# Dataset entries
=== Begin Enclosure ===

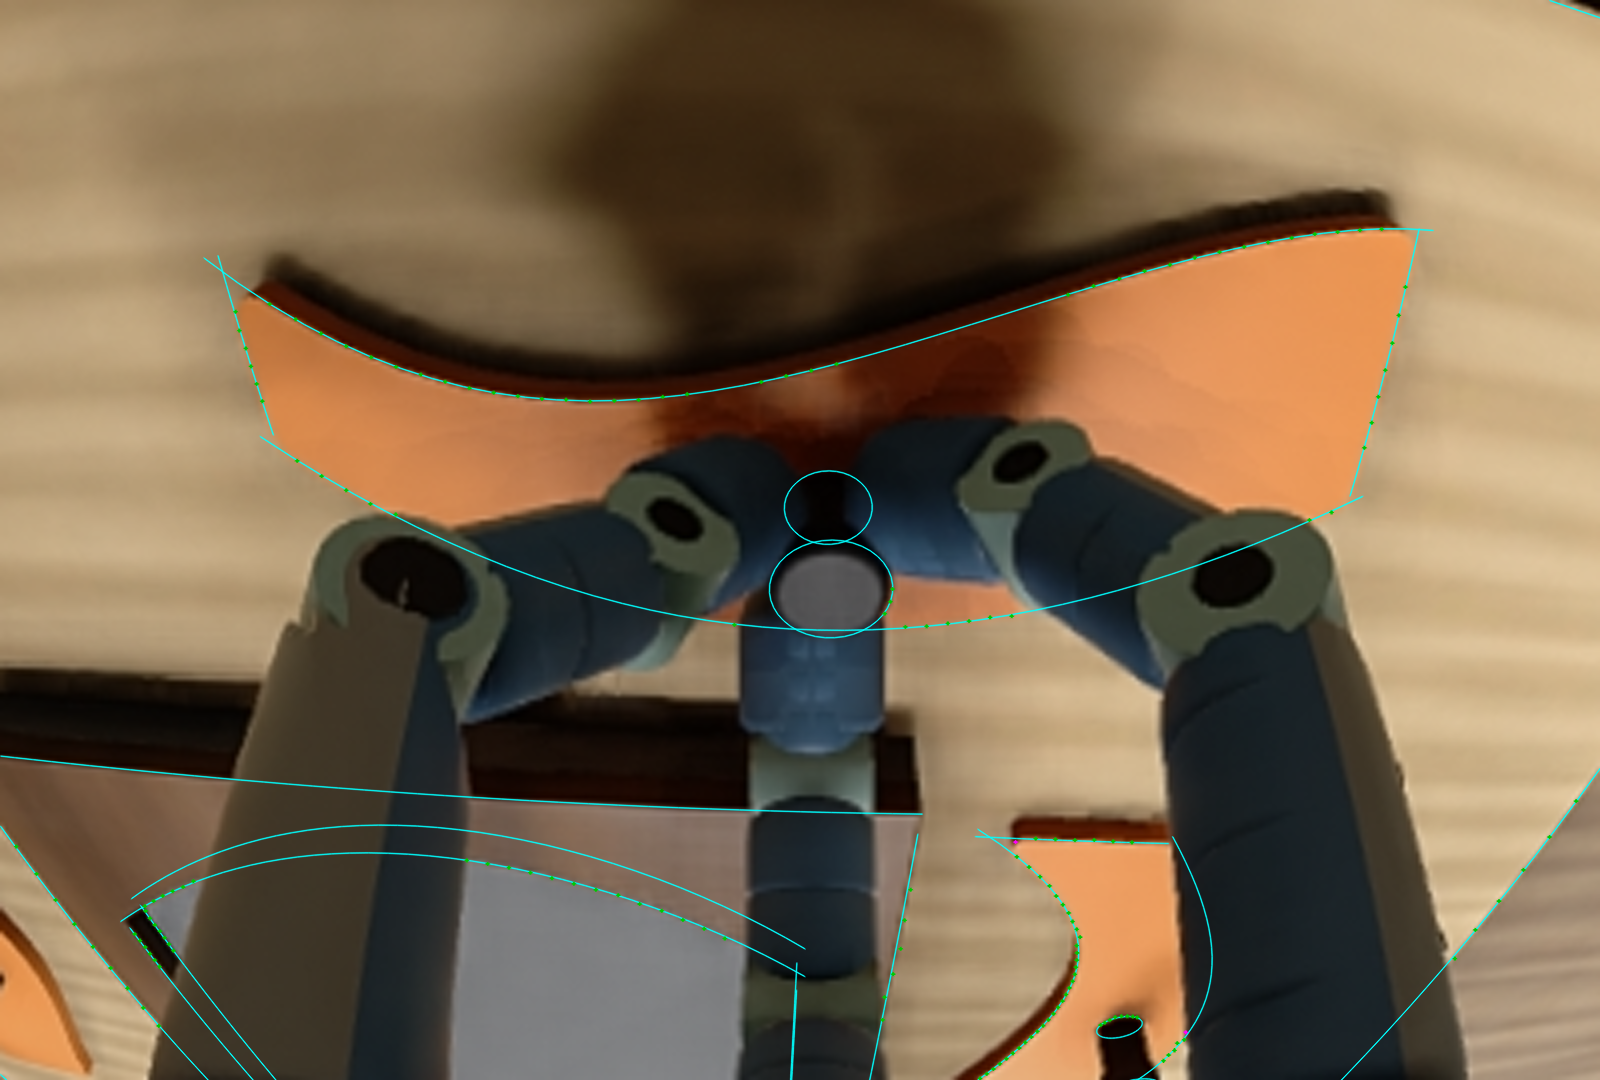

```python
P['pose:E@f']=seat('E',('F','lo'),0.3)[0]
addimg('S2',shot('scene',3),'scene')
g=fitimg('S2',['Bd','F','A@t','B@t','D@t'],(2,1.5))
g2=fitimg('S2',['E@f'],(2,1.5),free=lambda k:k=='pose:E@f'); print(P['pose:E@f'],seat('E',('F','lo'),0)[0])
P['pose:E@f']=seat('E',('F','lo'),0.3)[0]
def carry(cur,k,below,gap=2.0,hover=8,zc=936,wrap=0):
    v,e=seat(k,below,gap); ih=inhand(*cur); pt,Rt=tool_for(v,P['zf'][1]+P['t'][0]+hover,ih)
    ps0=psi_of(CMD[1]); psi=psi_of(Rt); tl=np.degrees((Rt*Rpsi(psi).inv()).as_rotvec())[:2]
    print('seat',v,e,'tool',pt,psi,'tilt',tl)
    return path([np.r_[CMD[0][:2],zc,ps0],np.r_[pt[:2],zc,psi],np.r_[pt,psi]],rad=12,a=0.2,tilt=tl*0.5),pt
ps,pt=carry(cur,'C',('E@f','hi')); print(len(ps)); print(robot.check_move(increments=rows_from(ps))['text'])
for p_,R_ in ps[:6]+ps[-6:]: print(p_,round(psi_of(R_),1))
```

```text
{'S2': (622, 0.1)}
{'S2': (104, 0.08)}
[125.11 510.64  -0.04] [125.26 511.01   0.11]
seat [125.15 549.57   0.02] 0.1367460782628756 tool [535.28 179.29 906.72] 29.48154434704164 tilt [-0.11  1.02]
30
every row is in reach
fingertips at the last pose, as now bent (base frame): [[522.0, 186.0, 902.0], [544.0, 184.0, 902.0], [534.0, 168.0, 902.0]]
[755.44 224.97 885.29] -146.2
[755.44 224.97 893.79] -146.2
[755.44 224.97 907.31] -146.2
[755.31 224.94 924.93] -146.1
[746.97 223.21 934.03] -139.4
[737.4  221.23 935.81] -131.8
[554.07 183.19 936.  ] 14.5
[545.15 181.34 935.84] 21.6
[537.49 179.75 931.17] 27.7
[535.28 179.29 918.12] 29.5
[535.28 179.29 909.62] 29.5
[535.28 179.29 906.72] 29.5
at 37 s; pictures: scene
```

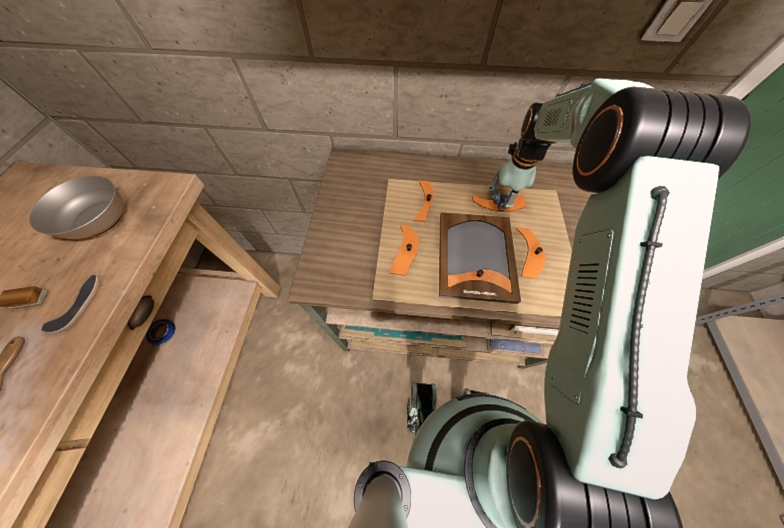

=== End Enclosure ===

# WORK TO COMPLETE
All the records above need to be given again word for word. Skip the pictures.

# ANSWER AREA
```python
P['pose:E@f']=seat('E',('F','lo'),0.3)[0]
addimg('S2',shot('scene',3),'scene')
g=fitimg('S2',['Bd','F','A@t','B@t','D@t'],(2,1.5))
g2=fitimg('S2',['E@f'],(2,1.5),free=lambda k:k=='pose:E@f'); print(P['pose:E@f'],seat('E',('F','lo'),0)[0])
P['pose:E@f']=seat('E',('F','lo'),0.3)[0]
def carry(cur,k,below,gap=2.0,hover=8,zc=936,wrap=0):
    v,e=seat(k,below,gap); ih=inhand(*cur); pt,Rt=tool_for(v,P['zf'][1]+P['t'][0]+hover,ih)
    ps0=psi_of(CMD[1]); psi=psi_of(Rt); tl=np.degrees((Rt*Rpsi(psi).inv()).as_rotvec())[:2]
    print('seat',v,e,'tool',pt,psi,'tilt',tl)
    return path([np.r_[CMD[0][:2],zc,ps0],np.r_[pt[:2],zc,psi],np.r_[pt,psi]],rad=12,a=0.2,tilt=tl*0.5),pt
ps,pt=carry(cur,'C',('E@f','hi')); print(len(ps)); print(robot.check_move(increments=rows_from(ps))['text'])
for p_,R_ in ps[:6]+ps[-6:]: print(p_,round(psi_of(R_),1))
```

```text
{'S2': (622, 0.1)}
{'S2': (104, 0.08)}
[125.11 510.64  -0.04] [125.26 511.01   0.11]
seat [125.15 549.57   0.02] 0.1367460782628756 tool [535.28 179.29 906.72] 29.48154434704164 tilt [-0.11  1.02]
30
every row is in reach
fingertips at the last pose, as now bent (base frame): [[522.0, 186.0, 902.0], [544.0, 184.0, 902.0], [534.0, 168.0, 902.0]]
[755.44 224.97 885.29] -146.2
[755.44 224.97 893.79] -146.2
[755.44 224.97 907.31] -146.2
[755.31 224.94 924.93] -146.1
[746.97 223.21 934.03] -139.4
[737.4  221.23 935.81] -131.8
[554.07 183.19 936.  ] 14.5
[545.15 181.34 935.84] 21.6
[537.49 179.75 931.17] 27.7
[535.28 179.29 918.12] 29.5
[535.28 179.29 909.62] 29.5
[535.28 179.29 906.72] 29.5
at 37 s; pictures: scene
```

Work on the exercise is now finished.